Отсюда лучше видно небо | страница 28



«Я уже изо всех сил жалею, что родился на свет в такое время», – признавался Владислав Витальевич всякому, с кем ему доводилось косвенно (в письме или телефонном разговоре) или напрямую общаться.

«Вы просто потеряли ориентиры. Это нормально в наше время. Смена ценностей. И валют. А вы человек молодой, впечатлительный. Скажите, Владислав Витальевич, а как ваш прогресс на поэтическом поприще?» – спросил еврей за очередной партией шахмат, в которой Владислав Витальевич утонул с головой; идти было некуда, все линии и схемы просматривались заранее, словно он играл против некоего божества и чувствовал себя перед ним безобразно-обнаженным; и в какой-то момент мысль о наготе настолько проточила его сознание, что он подскочил со стула, перевернув шахматную доску, прикрывая срам большущими ладонями. Лицо налилось кровью – жуткой, багровой.

«Прошу прощения! Я… это…»

«Вы что?!» – у еврея даже сползли очки от испуга.

«Нет-нет… – забормотал Владислав, – я подумал, что… Сам не знаю. Простите, я все приберу. Я просто в пространстве потерялся».

Они стали собирать по всему кабинету шахматы, заглядывая в поисках запропастившейся пешки в отдаленные углы, а еврей, которого, между тем, звали Ицхак, продолжал бормотать увещевательно-успокаивающим тоном, прерываясь на одышку и утирание стеклышек очков:

«Вам надо ваши переживания выразить, – настойчиво заверял он, – попробуйте просто высказаться».

«Да я в скором времени отцу позвоню».

«Нет, я говорю о поэзии».

«Я ее номер не знаю, – совершенно серьезно ответил Владислав, слушавший еврея вполуха, – к тому же слишком много…»

«Что, простите, много?»

«Меня много, в телефонный разговор не умещусь, если только будем молчать, – Владислав, бормоча неразборчиво, отодвинул небольшой диван, предполагая, что пешка закатилась за него, – но тогда разговор долгий выйдет.
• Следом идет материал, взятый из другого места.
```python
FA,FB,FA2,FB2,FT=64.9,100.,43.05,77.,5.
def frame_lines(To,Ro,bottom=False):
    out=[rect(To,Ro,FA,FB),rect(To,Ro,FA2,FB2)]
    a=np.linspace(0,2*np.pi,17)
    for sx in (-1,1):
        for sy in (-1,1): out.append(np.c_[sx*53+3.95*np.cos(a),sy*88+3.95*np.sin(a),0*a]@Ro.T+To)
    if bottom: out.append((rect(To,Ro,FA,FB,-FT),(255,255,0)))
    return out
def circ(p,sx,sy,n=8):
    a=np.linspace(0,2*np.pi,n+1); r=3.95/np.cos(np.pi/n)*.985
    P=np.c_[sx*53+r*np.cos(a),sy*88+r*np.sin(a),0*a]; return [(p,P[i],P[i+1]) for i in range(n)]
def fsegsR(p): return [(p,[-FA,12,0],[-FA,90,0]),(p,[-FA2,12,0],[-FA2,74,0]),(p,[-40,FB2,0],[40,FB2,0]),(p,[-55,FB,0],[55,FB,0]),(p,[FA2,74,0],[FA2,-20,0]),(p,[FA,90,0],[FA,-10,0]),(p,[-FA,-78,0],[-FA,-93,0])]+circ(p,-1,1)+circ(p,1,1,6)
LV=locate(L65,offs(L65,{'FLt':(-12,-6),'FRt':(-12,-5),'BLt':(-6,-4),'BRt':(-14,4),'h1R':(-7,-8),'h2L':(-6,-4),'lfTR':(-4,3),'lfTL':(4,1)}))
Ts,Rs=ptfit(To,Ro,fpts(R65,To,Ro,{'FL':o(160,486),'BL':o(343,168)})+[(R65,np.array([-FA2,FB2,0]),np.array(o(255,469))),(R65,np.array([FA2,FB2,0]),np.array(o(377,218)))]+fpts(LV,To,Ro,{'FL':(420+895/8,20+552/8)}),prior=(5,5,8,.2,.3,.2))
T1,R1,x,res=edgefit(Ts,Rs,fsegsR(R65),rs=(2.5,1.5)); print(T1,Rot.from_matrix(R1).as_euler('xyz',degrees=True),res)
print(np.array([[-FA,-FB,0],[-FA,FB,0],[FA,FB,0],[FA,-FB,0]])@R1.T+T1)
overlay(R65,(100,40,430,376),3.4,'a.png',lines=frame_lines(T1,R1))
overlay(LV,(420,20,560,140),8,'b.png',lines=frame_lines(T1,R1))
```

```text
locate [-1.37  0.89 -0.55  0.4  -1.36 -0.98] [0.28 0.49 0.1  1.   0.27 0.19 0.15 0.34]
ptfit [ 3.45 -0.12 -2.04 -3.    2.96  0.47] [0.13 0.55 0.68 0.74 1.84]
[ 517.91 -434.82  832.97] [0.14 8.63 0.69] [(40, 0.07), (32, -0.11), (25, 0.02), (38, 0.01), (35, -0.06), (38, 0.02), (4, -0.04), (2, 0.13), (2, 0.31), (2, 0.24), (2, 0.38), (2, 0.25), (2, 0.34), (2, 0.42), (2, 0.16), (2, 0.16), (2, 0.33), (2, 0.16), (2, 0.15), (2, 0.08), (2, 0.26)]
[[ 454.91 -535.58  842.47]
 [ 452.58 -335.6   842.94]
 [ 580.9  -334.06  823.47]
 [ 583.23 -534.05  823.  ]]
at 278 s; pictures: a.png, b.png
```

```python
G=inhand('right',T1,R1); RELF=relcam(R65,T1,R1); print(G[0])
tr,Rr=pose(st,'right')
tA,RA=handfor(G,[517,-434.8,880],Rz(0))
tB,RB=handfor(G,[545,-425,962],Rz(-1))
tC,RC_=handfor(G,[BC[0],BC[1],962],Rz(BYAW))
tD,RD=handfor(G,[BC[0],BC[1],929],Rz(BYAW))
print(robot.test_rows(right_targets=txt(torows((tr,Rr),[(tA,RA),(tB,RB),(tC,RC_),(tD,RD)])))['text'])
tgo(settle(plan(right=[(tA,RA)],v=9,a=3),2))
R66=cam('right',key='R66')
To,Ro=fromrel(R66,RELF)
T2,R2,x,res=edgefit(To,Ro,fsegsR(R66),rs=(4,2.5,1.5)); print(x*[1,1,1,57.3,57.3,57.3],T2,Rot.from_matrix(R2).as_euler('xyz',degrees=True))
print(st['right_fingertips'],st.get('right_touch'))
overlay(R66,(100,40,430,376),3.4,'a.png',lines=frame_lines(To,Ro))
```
Молчать можно сколько душе угодно, а слова я часто теряю и не могу найти, знаете, я вообще много смотрю на вещи вокруг. И они как бы состоят из слоев, у вас такого ощущения нет?»

«Поясните, – еврей нашел пешку, улыбнулся и зажал ее в кулаке, – а заодно гляньте вон там, вдруг за шкаф… укатилась, кхм-кхм».

«А что пояснять? Я иду по подъезду и вижу окурок валяется на ступеньке… нет, это плохой пример. То есть, это другой пример. Я вижу окурок, он лежит. И я пытаюсь оправдать его существование, чтобы он не лежал просто бессмысленно. Я думаю, у каждой вещи есть история ее появления на свет – но бывает, что вещи теряются, например, или становятся пережитками прошлого. И только тот, кто еще помнит, для чего они нужны, может увидеть старые слои. Может, увидеть, как к этим вещам прикасались. Может увидеть, как ими пользовались раньше. И сейчас, после переезда, после всего этого безобразия, что творится у нас в стране, я понимаю, что и сам сделался вещью, которая закатилась куда-то в пыль… и может, что лет через сто ее кто-нибудь найдет. И знаете, найдет, но выбросит. Потому что эту вещь создал сумасшедший. Он создал вещь, которой нет применения. Вещь бессмысленную и бесполезную, которая просто… имеет форму, неотличную от ее содержания», – Владислав утер взопревший лоб, прижался к стенке и пытался углядеть в промежутке между стеной и шкафом, не закатился ли туда ферзь или что он искал, может, коня?